The missing milestone

The crossing of the Blue Mountains marked a great moment in our history — too bad we didn’t commemorate it last year

4 January 2014

9:00 AM

4 January 2014

9:00 AM

Last October’s bushfires meant that 2013 was not a good year for the Blue Mountains. It should have been a year of celebration. However, unless you paid very close attention, you probably missed the fact that last year marked the 200th anniversary of one of the most momentous events in Australian history — the crossing of the Blue Mountains by Blaxland, Lawson and Wentworth. For 1813 should surely rank with 1788, 1901 and 1915 as one of the big years of Australian history. It was the year that opened up the interior of the continent to the development of key industries such as wool, wheat and mining.

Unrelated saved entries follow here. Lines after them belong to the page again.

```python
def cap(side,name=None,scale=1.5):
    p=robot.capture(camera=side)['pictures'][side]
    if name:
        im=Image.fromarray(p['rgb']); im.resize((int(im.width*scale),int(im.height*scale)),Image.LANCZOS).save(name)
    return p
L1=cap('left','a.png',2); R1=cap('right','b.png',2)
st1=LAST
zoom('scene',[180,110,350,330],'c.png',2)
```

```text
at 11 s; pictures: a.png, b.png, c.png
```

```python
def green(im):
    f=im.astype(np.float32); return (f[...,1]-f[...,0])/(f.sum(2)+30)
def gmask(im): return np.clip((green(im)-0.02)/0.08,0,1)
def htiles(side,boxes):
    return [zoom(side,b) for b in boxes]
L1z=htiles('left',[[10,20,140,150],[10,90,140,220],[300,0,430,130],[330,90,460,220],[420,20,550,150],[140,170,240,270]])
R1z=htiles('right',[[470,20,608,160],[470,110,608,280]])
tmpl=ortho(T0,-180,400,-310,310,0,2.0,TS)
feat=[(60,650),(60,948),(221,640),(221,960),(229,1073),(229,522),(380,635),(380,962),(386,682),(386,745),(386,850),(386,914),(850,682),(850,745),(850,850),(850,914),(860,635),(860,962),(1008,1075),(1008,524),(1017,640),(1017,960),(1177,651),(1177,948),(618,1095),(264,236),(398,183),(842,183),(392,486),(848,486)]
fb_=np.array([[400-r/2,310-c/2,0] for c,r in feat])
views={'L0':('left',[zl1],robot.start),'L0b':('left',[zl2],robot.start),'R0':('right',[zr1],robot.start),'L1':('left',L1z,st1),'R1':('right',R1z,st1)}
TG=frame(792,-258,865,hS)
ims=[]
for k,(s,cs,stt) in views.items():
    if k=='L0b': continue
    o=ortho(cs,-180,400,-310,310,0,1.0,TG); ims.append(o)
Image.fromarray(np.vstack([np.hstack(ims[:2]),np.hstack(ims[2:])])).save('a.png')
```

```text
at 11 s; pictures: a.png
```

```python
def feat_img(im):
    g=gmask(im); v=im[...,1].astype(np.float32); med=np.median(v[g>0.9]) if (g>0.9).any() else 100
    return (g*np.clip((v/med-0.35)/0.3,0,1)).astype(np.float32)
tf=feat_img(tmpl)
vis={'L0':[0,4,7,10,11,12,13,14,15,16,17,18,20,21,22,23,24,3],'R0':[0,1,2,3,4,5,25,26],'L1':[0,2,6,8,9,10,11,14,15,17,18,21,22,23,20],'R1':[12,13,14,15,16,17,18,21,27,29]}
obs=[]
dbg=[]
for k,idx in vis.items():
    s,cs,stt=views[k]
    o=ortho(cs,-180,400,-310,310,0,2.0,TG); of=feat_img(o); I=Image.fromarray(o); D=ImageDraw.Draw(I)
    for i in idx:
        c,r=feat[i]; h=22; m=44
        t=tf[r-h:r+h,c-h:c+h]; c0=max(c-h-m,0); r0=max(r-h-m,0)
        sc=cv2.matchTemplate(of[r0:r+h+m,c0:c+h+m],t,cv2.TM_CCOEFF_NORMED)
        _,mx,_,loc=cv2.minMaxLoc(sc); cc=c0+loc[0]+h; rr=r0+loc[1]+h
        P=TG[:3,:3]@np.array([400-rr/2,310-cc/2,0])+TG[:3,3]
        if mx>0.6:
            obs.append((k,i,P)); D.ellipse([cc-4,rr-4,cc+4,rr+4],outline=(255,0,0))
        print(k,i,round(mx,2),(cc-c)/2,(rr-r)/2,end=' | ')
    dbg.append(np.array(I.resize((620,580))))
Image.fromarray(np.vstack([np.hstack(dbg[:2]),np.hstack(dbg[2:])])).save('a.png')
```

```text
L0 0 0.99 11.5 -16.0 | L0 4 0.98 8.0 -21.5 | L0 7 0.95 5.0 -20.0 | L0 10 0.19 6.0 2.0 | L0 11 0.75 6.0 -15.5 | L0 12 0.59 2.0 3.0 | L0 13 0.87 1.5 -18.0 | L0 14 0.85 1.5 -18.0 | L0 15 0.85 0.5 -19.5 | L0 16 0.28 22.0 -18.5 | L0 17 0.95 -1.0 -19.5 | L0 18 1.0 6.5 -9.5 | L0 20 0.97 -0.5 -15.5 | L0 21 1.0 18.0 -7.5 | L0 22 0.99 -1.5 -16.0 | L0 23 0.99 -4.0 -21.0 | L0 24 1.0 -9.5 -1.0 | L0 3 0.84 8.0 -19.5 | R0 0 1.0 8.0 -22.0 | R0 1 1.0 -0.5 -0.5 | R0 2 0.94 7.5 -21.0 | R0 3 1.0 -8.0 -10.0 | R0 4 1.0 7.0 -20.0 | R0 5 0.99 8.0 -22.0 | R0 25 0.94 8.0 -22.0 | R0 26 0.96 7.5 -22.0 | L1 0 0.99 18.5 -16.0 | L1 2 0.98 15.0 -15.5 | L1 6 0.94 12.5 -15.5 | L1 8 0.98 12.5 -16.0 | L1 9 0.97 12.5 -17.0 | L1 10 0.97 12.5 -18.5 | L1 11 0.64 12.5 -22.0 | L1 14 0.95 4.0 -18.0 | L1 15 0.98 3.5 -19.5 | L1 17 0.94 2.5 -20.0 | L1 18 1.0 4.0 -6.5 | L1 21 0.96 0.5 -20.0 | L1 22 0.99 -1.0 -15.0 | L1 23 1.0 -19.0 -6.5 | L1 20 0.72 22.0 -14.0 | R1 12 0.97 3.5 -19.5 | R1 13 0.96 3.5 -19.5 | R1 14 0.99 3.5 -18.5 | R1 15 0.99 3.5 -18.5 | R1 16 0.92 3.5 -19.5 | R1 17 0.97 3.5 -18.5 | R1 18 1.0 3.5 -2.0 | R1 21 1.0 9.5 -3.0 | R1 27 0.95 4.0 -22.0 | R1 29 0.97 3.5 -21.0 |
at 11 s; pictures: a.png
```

Yet the only attempts to commemorate the crossing were almost all local and small scale. The only even moderately high profile effort was News Limited cartoonist Warren Brown retracing the route, which generated some press coverage. There were no new television programmes about it, although the National Film and Sound Archive did post an earlier documentary about the crossing on YouTube — it was made in 1965. This does seem rather sparse acknowledgement of such a momentous anniversary.

In the quarter century from the start of the first British Settlement at Sydney Cove in January 1788 until 1813, the colony of New South Wales had only expanded to other coastal locations such as the Hunter and Hobart. This was all about to change when on 11 May 1813 Gregory Blaxland, William Lawson and William Charles Wentworth set off from Blaxland’s property, south of what is now St Mary’s, to cross the Blue Mountains. Following a previous failed attempt, Blaxland had developed a strategy to follow the ridges, rather than the valleys, and the felicitous choice of route is reflected in the fact that the Great Western Highway and main western railway still largely follow it.

Another clever feature of their journey was to treat every stage as a two-day process. On the first day, the bulk of the party would set off, leaving horses and supplies behind and then, having navigated their way through the bush for a few miles, the advance party would turn back and cut a wider path for the horses to follow the next day. After three weeks of this repeated process, they had covered about 50 miles and had succeeded in reaching the top of the Divide. From the top of what became known as Mount Blaxland, the explorers could see what looked like potentially prosperous country stretching away to the west.


By the end of 1813 the colony’s Surveyor-General George Evans, under instructions from Governor Lachlan Macquarie, had followed their route and surveyed some of the plain to the west. Within two years, Macquarie himself had travelled across the mountains and founded the town of Bathurst.

This flurry of postcrossing activity tends to undermine the argument of emeritus Sydney University history professor Richard Waterhouse that the explorers’ contemporaries did not share the modern view of the importance of crossing the mountains. Waterhouse was quoted as saying that ‘the report of the successful Blaxland crossing in the Sydney Gazette in 1813 amounted to one paragraph — a similar size to an article on a cockfight.’ No doubt many 1813 Sydneysiders, just like their 2013 successors, wanted to read about sport rather than hard news, but Macquarie clearly understood the significance of the discovery.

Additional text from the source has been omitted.